1. A tone signal generating apparatus comprising:

(a) waveform data generating means (14) for generating data relating to at least first and second different periodic waveforms of a tone signal, said waveform data generating means (14) sequentially generating data representative of said first waveform and data representative of said second waveform; and

(b) low-pass filter means (28) for filtering said data generated by said waveform generating means (14) to output a filtered data as said tone signal, said low-pass filter means comprising delay circuit means (33) for delaying data supplied thereto by a time interval determined in accordance with the periods of said first and second waveforms to output a delayed data, and feedback circuit means (31) for feeding said delayed data back to said delay circuit means (33), said feedback means (31) multiplying said delayed data by a predetermined filter coefficient (90, 91 ...) and feeding the resultant data to said delay circuit means (33) as the feedback data, said data generated by said waveform data generating means (14) being supplied to said fedback delay circuit means, the filter means (28) being effective to transform an abrupt input change caused by a transition between said wave forms at its input to a gradual change at its output.
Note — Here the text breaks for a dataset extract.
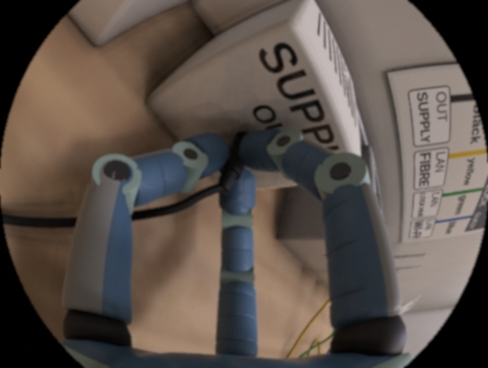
2. A tone signal generating apparatus according to claim 1, wherein the period of said first waveform is identical to that of said second waveform.

3. A tone signal generating apparatus according to claim 2 further comprising a keyboard (11) having a plurality of keys, said waveform data generating means being responsive to a depressed key among said plurality of keys to generate said data at a rate determined by a pitch corresponding to said depressed key.
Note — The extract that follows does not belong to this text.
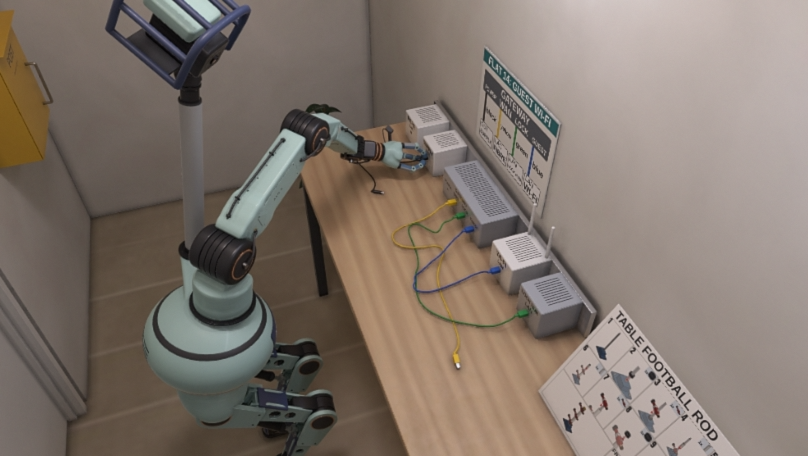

4. A tone signal generating apparatus according to claim 3, wherein said delay time corresponds to one period of said first and second waveforms.

5. A tone signal generating apparatus according to claim 3, wherein said delay time corresponds to a plurality of periods of said first and second waveforms.

6. A tone signal generating apparatus according to claim 3, wherein said waveform data generating means comprises memory means (14) storing the data representative of said first and second waveforms and address generator means (13) responsive to said depressed key for outputting address data to said memory means (14) so that said data are read from said memory at a rate determined by a pitch corresponding to said depressed key.

7. A tone signal generating apparatus according to claim 6 further comprising second memory means (15) storing predetermined coefficients (90, 91...), said address generator means (13) further outputting second address data to said second memory means so that said coefficients are read therefrom in synchronism with the readout of said data representative of said waveforms from said memory means (14), said read coefficients being supplied to said feedbacks means (31) as said filter coefficient.

8. A tone signal generating apparatus according to claim 7 further comprising control signal generating means (21) for outputting a switch control signal which repeatedly becomes active in accordance with the readout of said data representative of said waveforms from said first named memory means (14), said low-pass filter means (28) further comprising switch circuit means (30) responsive to said switch control signal for preventing said data read from said memory means (14) from being supplied to said fedback delay circuit means (33) and for feeding said delayed data directly back to said delay circuit means.